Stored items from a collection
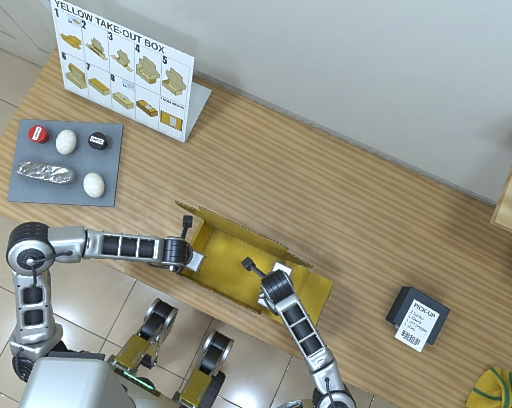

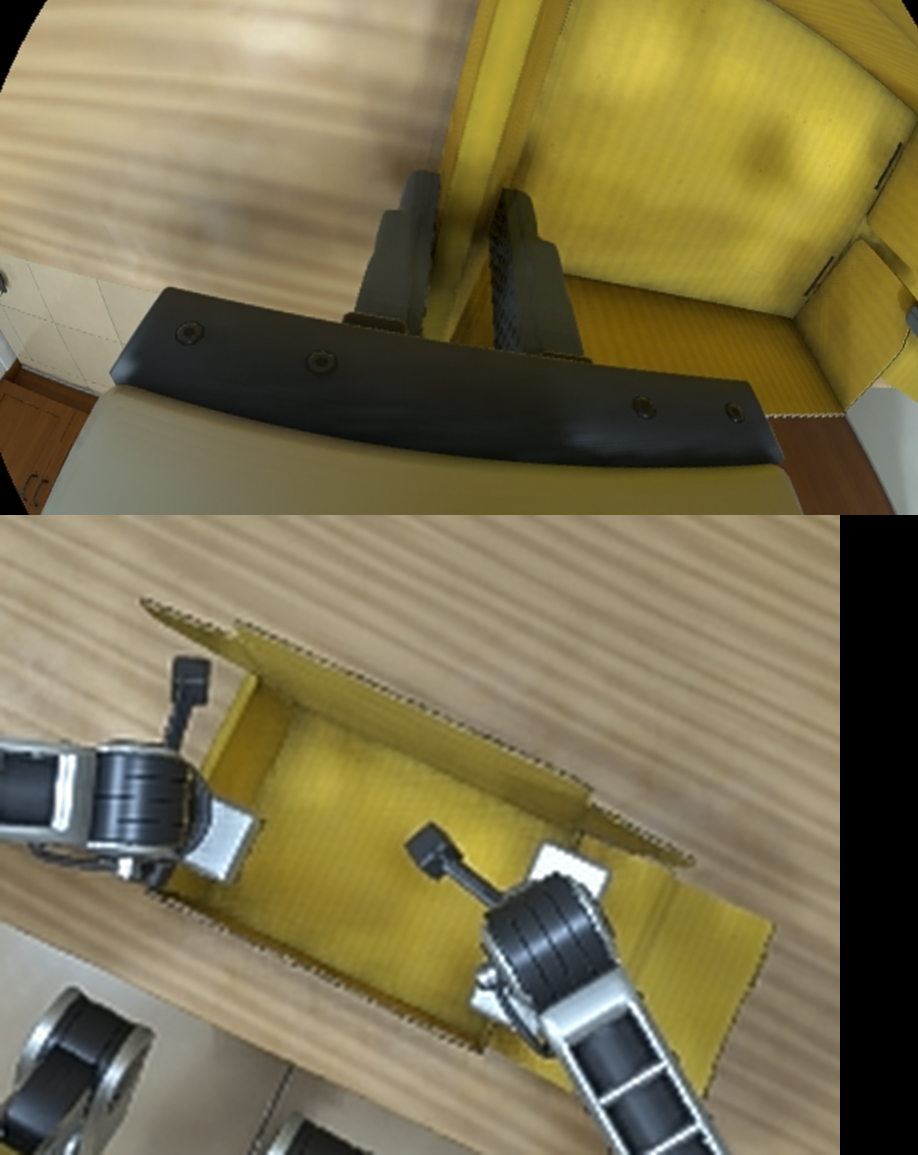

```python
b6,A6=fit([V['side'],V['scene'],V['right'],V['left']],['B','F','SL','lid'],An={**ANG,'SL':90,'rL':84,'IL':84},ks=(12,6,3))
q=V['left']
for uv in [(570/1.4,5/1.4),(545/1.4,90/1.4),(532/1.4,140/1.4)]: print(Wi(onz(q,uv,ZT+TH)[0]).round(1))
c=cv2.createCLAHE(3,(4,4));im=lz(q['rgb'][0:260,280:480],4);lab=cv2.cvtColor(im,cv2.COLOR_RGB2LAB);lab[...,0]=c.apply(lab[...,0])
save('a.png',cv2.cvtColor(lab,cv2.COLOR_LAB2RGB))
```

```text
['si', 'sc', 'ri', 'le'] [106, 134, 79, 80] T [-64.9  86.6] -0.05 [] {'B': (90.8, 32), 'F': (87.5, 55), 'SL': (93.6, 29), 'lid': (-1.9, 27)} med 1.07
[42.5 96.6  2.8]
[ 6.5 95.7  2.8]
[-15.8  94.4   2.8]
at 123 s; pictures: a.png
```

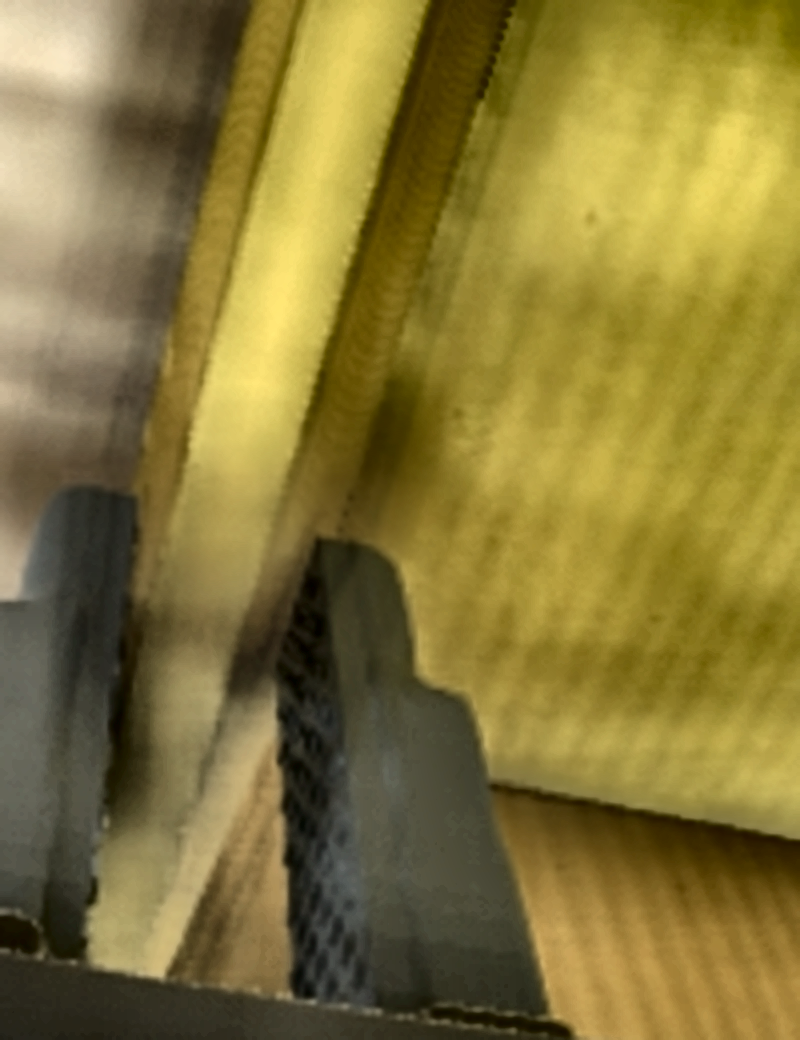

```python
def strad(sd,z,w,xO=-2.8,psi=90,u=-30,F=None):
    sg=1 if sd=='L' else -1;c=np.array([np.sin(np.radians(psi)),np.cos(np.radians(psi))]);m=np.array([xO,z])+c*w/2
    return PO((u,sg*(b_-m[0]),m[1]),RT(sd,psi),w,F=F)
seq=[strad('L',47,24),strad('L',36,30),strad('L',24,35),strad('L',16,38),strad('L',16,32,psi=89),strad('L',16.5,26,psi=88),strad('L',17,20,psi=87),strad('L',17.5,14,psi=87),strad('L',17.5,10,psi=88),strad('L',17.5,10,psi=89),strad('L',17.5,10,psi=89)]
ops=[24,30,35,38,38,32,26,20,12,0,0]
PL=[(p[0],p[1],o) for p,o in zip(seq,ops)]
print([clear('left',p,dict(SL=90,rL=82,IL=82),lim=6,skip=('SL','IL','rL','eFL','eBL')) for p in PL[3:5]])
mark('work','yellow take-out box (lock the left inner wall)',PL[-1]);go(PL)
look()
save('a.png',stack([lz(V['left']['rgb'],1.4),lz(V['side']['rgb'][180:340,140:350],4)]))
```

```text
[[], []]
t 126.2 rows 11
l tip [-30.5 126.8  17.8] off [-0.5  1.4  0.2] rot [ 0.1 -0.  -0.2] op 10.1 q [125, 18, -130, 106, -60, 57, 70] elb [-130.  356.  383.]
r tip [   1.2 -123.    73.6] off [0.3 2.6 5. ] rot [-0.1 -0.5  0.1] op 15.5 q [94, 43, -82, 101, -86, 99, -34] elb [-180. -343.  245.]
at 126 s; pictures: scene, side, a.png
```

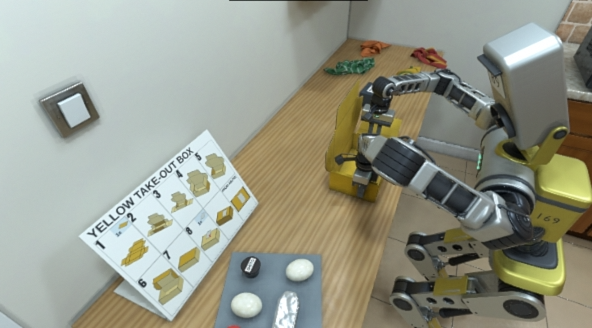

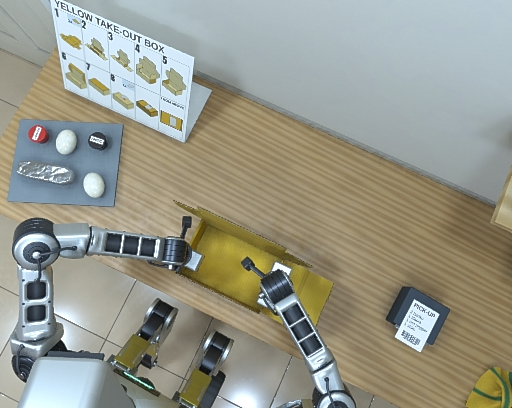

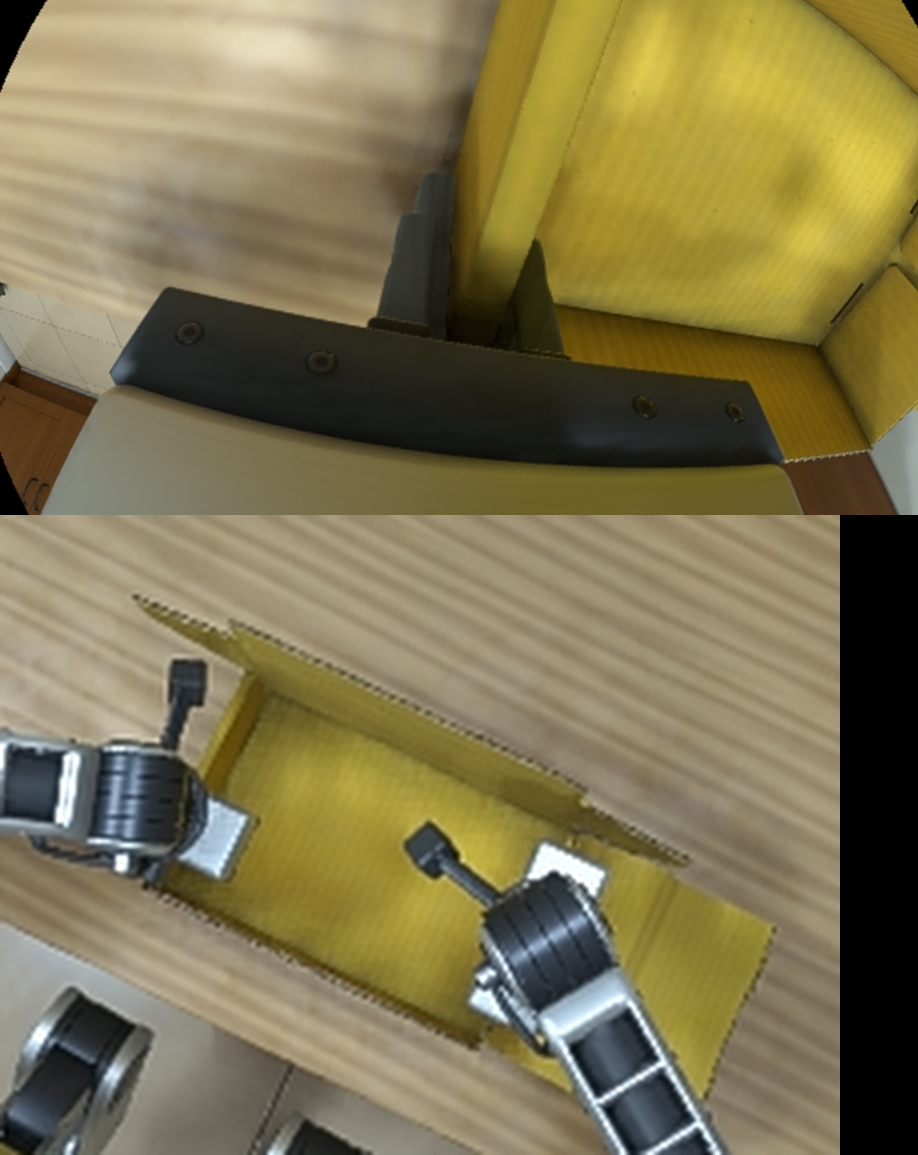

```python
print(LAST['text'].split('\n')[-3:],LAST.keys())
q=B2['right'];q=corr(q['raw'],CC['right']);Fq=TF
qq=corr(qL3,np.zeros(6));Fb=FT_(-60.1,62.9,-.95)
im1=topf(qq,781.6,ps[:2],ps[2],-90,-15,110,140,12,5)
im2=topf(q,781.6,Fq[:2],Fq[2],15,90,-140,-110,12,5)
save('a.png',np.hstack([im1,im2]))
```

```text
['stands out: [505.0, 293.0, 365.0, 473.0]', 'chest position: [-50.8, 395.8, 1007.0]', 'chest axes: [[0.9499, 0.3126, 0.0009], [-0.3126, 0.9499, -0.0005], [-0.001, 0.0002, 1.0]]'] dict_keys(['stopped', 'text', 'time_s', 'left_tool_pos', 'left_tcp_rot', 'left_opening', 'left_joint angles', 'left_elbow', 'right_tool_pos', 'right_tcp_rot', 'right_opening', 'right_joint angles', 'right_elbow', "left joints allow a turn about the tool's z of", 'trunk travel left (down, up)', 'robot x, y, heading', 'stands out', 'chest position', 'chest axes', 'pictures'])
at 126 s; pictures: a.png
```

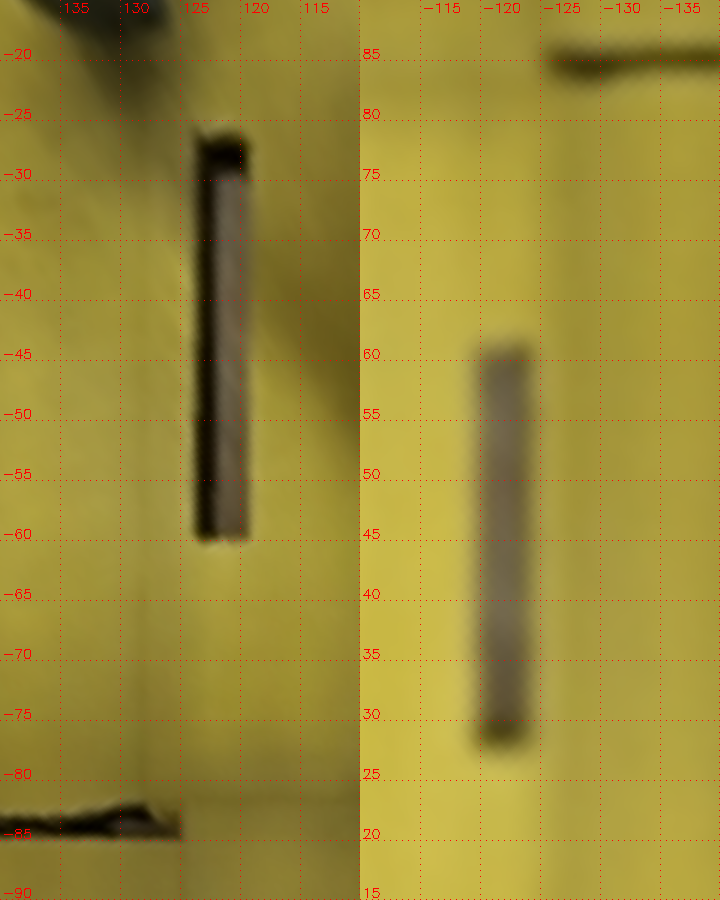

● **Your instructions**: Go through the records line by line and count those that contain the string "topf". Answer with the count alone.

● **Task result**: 2